Cullman Center Institute for Teachers: Slow Looking: A Nonfiction Writing Workshop with Graciela Mochkofsky

Event Details

This is a week-long seminar from July 14 - July 18, 2014.

Graciela Mochkofsky, Instructor  

In this workshop, participants will exercise their observational skills in order to write descriptive nonfiction. To sharpen our senses, we will study examples of great descriptive writing from authors such as Ryszard Kapuściński, John McPhee, Janet Malcolm, Emmanuel Carrère, Hans Magnus Enzensberger, Joseph Mitchell, Gitta Sereny, and Elif Batuman. Participants will go out into New York to do their own observing and recording, and then write descriptions of increasing complexity, starting with a single object, moving on to a person, a situation, and finally a scene with multiple protagonists. On the workshop’s last day, each participant will present a short descriptive piece to the group.

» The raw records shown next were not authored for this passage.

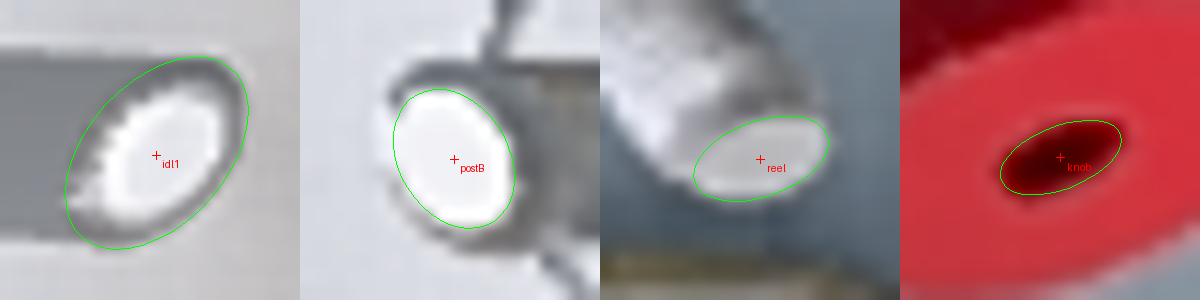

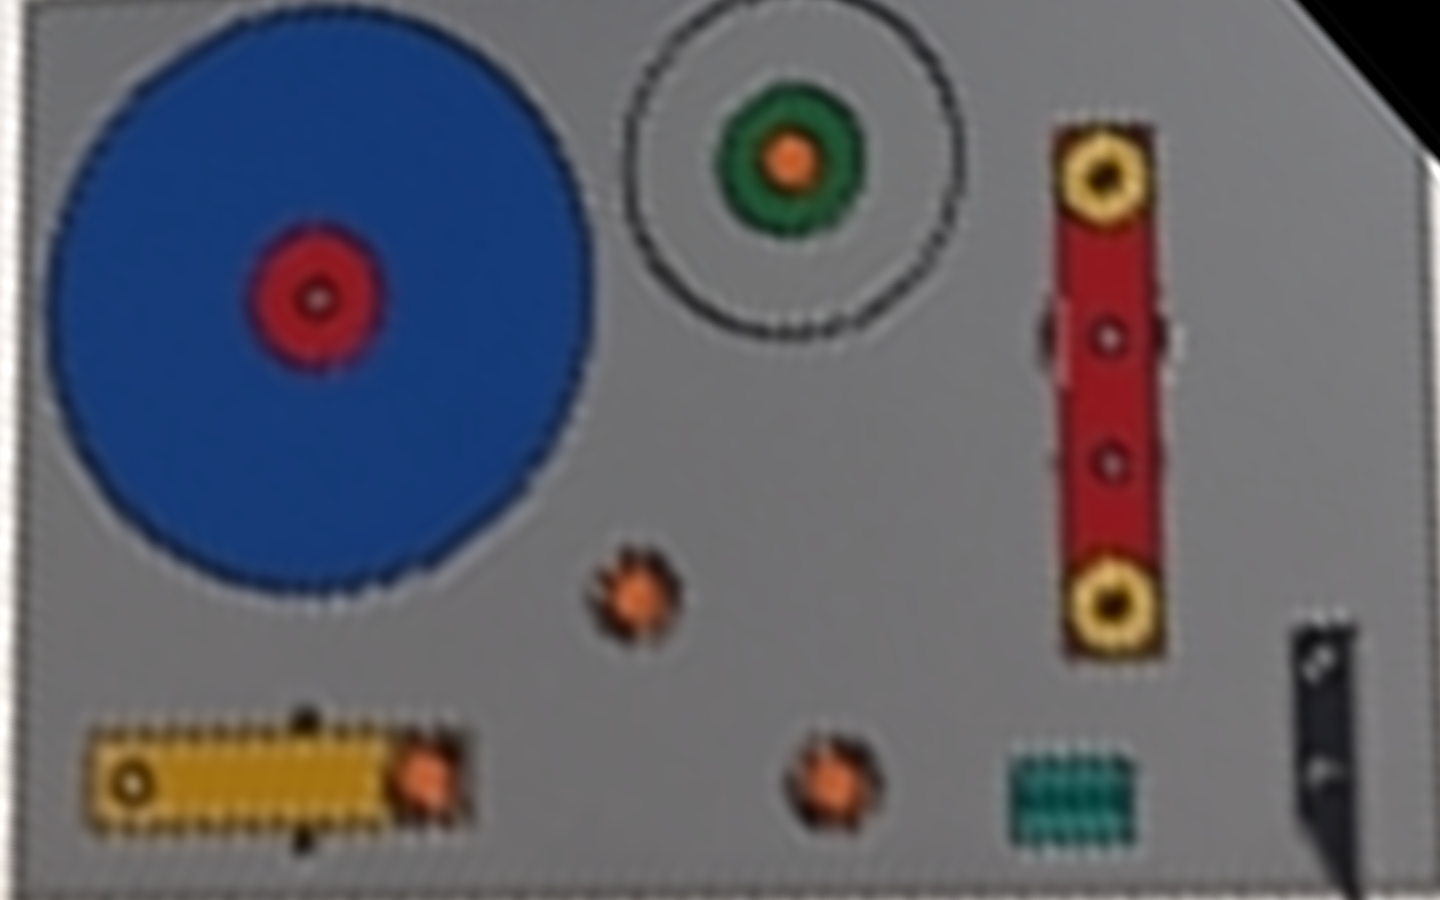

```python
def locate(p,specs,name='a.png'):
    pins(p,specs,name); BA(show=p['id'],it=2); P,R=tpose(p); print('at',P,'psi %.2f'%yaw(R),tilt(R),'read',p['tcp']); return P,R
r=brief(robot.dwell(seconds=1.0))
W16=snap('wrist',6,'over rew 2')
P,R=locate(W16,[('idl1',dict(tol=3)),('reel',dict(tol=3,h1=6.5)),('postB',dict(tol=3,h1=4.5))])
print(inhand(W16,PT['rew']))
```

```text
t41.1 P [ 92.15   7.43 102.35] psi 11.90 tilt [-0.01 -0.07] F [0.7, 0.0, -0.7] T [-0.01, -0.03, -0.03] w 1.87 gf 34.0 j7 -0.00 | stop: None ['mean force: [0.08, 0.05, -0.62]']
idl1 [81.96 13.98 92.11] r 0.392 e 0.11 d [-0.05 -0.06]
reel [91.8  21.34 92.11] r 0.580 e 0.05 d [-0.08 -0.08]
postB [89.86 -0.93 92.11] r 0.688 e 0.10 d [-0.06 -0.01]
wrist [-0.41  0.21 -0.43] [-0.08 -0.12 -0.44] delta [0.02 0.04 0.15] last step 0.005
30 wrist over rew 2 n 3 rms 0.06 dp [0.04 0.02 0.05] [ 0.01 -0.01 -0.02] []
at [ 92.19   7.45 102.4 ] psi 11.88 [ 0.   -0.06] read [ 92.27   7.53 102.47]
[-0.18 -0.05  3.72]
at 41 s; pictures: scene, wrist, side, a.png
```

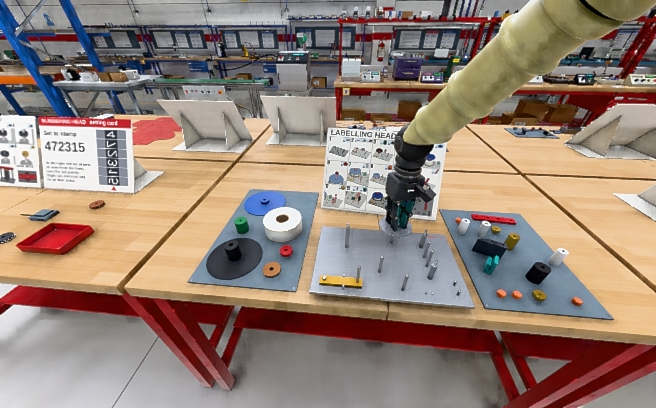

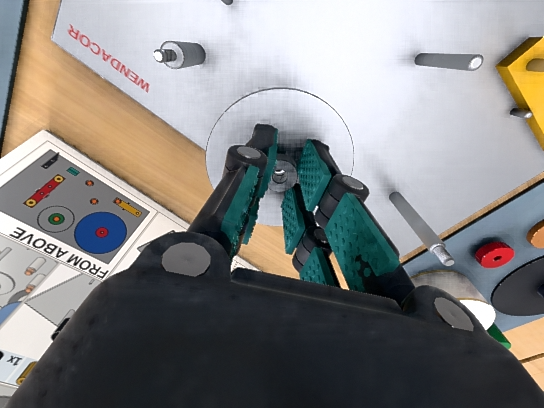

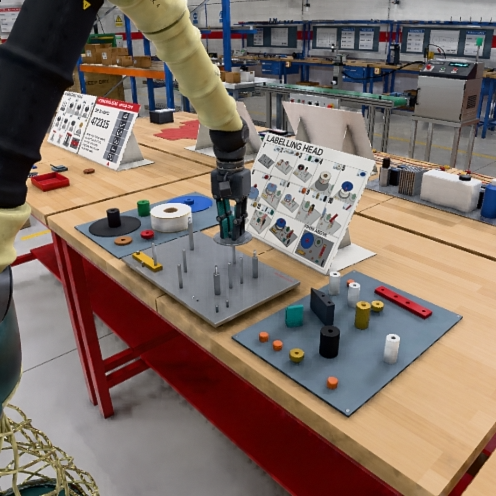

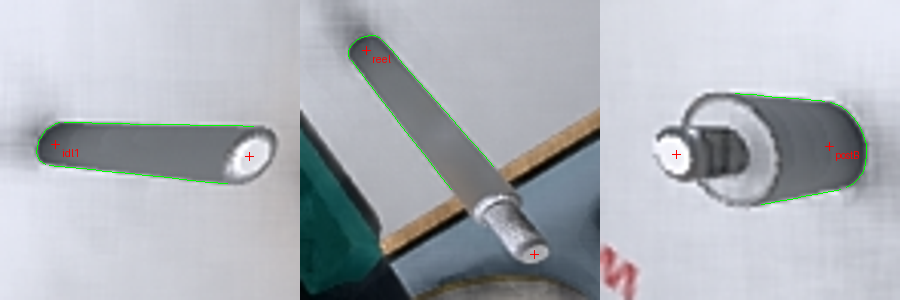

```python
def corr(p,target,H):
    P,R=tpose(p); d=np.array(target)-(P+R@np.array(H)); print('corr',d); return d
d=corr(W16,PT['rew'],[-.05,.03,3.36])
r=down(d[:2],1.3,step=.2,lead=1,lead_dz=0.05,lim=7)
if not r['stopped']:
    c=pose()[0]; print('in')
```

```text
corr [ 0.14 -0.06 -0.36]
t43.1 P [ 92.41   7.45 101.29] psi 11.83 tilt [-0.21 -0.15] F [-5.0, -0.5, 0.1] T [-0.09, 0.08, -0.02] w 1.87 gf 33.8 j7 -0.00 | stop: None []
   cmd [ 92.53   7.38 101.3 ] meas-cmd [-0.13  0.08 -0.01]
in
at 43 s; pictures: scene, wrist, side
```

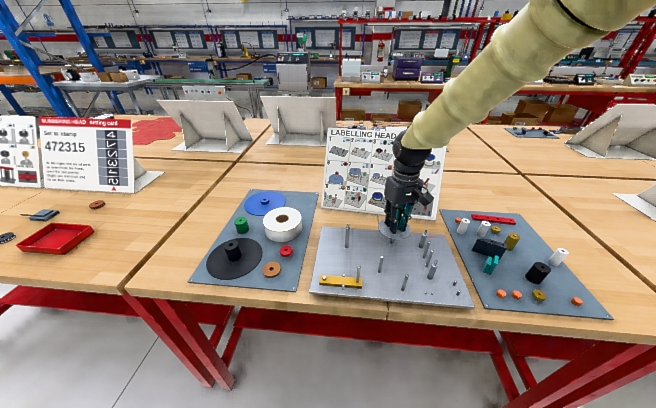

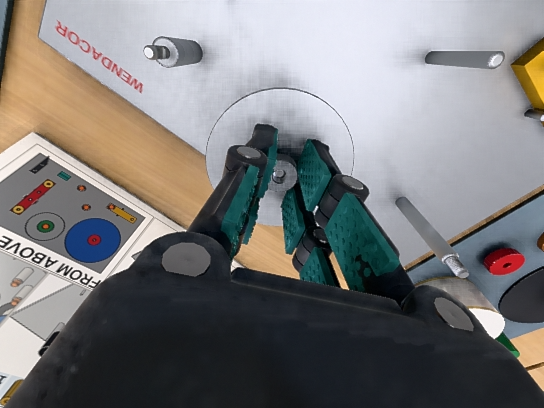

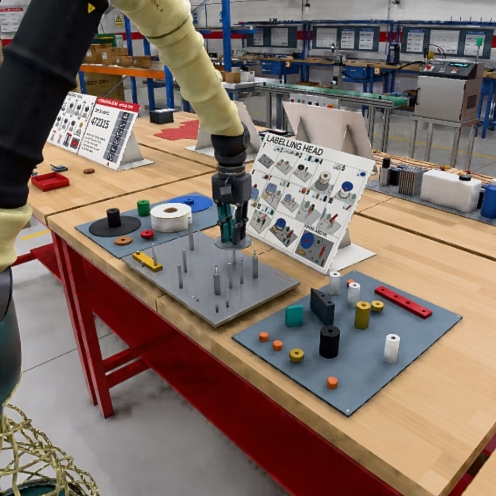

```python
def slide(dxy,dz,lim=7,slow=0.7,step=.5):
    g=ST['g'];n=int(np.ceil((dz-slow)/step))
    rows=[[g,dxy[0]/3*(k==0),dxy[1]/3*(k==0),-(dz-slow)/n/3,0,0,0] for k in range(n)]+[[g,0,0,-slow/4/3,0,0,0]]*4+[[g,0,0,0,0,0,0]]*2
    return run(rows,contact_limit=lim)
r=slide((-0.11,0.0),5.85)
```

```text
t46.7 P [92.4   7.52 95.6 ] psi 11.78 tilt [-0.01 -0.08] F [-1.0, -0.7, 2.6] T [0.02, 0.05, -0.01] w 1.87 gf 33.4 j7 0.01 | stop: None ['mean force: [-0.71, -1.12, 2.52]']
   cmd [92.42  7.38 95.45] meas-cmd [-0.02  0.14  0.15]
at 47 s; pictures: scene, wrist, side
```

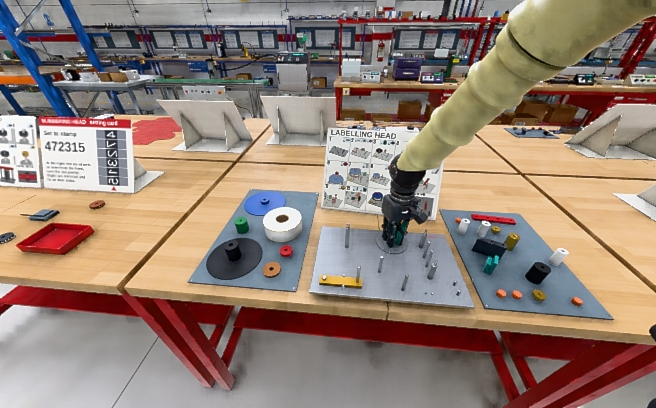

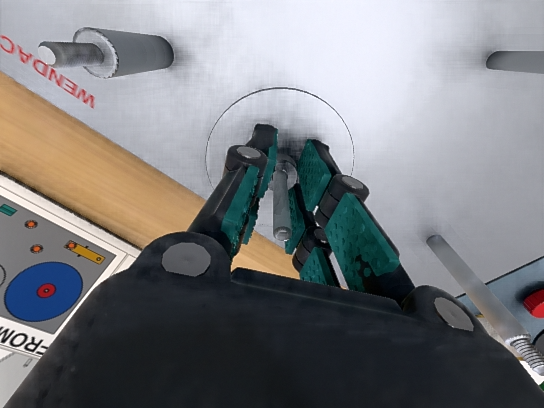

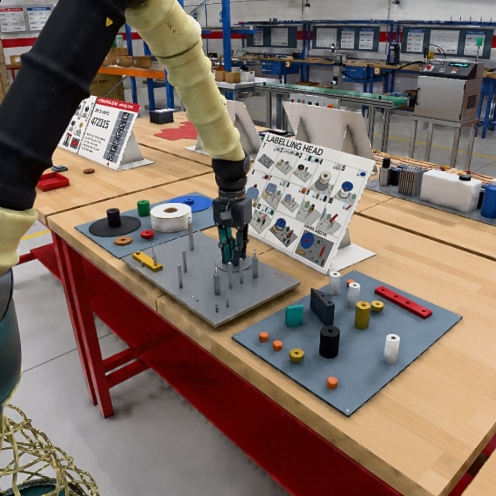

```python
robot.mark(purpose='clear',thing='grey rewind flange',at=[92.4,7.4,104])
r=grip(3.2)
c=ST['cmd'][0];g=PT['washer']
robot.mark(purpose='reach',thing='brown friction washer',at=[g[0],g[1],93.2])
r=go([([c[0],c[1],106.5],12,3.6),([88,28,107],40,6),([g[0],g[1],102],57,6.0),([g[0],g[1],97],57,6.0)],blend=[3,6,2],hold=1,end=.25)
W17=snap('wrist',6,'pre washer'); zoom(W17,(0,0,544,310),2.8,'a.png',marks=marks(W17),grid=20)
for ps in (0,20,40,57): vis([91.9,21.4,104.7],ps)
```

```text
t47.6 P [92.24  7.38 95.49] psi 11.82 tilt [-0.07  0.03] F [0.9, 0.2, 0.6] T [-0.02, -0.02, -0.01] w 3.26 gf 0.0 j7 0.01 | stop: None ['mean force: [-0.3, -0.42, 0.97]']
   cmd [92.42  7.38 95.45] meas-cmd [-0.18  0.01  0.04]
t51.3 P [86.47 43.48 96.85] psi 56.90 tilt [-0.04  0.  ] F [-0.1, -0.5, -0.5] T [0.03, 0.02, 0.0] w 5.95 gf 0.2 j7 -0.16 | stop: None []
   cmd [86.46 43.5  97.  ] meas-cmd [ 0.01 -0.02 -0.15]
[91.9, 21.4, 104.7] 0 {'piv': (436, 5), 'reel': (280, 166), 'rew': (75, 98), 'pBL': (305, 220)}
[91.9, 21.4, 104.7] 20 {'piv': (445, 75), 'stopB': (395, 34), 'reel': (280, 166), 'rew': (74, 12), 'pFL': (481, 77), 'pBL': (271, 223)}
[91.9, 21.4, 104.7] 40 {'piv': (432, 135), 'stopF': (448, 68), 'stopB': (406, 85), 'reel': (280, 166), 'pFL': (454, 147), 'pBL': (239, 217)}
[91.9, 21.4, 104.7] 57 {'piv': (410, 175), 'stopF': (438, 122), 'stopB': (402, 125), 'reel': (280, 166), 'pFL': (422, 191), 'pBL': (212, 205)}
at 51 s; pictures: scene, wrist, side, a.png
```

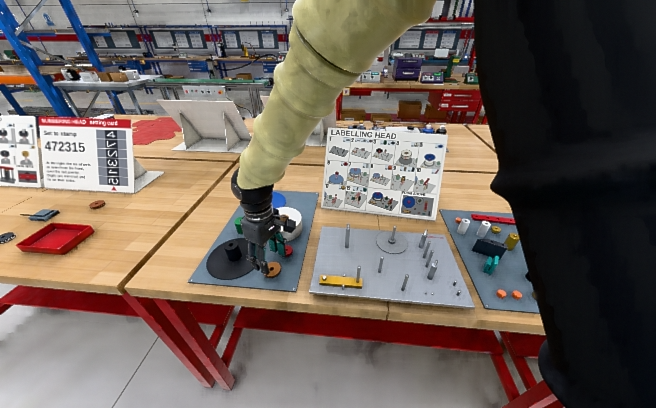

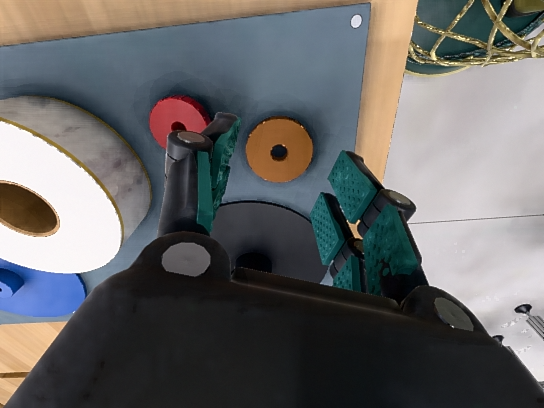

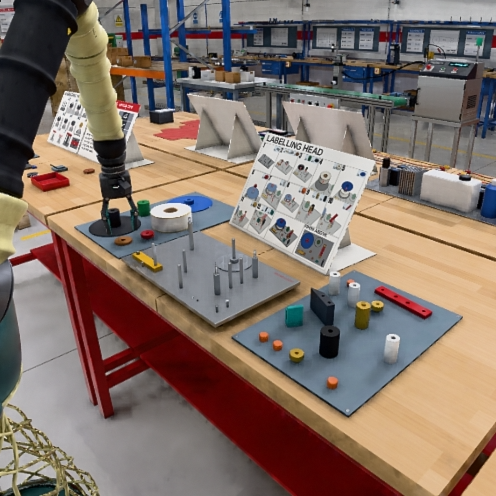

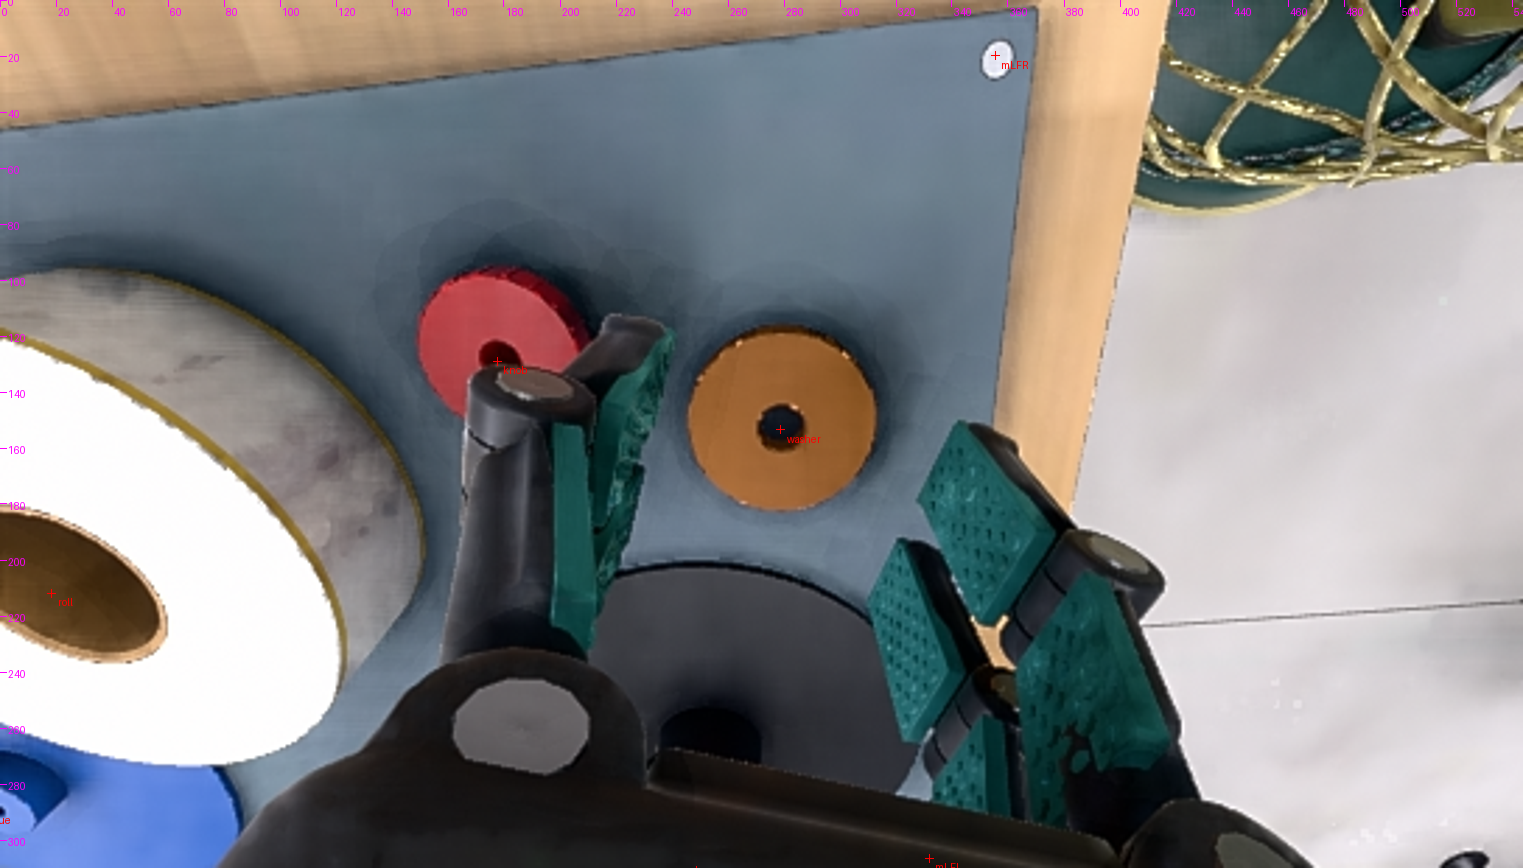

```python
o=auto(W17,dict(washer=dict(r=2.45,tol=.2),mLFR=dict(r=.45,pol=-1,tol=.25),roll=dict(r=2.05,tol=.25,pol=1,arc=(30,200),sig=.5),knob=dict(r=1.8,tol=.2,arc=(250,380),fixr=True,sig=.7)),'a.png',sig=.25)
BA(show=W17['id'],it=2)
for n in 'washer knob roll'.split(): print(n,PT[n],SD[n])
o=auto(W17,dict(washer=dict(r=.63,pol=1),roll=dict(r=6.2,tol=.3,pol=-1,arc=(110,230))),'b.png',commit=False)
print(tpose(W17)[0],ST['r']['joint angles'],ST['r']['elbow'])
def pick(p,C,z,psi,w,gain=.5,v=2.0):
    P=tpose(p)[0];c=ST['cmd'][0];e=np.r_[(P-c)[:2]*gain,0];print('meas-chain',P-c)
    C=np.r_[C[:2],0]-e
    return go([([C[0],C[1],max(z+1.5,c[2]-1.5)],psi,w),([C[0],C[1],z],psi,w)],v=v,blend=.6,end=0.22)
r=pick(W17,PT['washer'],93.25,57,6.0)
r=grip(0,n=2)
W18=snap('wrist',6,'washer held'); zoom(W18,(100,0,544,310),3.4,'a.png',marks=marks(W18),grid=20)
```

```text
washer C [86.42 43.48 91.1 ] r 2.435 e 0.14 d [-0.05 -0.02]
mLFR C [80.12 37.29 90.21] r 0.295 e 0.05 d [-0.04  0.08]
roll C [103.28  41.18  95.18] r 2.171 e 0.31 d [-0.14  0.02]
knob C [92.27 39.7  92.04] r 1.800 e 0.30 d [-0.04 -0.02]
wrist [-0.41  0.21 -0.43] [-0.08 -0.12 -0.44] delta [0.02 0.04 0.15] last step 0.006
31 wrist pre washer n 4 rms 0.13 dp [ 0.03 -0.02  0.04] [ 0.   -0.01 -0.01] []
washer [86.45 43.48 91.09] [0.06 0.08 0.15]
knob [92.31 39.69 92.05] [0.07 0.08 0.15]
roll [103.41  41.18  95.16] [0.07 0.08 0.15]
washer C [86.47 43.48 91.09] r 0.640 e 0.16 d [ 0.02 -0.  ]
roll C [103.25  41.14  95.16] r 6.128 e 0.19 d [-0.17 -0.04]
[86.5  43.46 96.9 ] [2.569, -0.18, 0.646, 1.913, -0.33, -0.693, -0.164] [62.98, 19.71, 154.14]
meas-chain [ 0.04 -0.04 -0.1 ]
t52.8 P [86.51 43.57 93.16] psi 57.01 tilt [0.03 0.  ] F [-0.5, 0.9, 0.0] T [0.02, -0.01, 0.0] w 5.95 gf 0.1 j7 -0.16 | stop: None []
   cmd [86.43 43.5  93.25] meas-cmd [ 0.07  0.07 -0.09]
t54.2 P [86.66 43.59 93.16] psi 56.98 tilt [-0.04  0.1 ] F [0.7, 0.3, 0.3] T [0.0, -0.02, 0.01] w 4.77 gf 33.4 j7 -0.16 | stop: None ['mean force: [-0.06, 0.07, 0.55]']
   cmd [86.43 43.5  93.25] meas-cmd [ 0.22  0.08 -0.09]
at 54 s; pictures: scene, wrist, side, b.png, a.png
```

Graciela Mochkofsky, an Argentinian journalist, is the author of six books, including Tío Boris, Un héroe olvidado de la Guerra Civil Española—a narrative essay on her great uncle who fought in the Spanish Civil War—and Pecado Original: Clarín, los Kirchner y la lucha por el poder, an investigation of the Kirchner government’s war against the media group Clarín. Her book La Revelación tells the story of a Peruvian Catholic community that converted to ultra-Orthodox Judaism and emigrated as a group to the Jewish settlements in the West Bank. In 2010, she and the journalist Gabriel Pasquini founded the online cultural and political magazine El Puercoespin.  She is currently a fellow at the Cullman Center (class of 2013-14). 

 

The deadline to apply to the 2014 summer seminars has passed.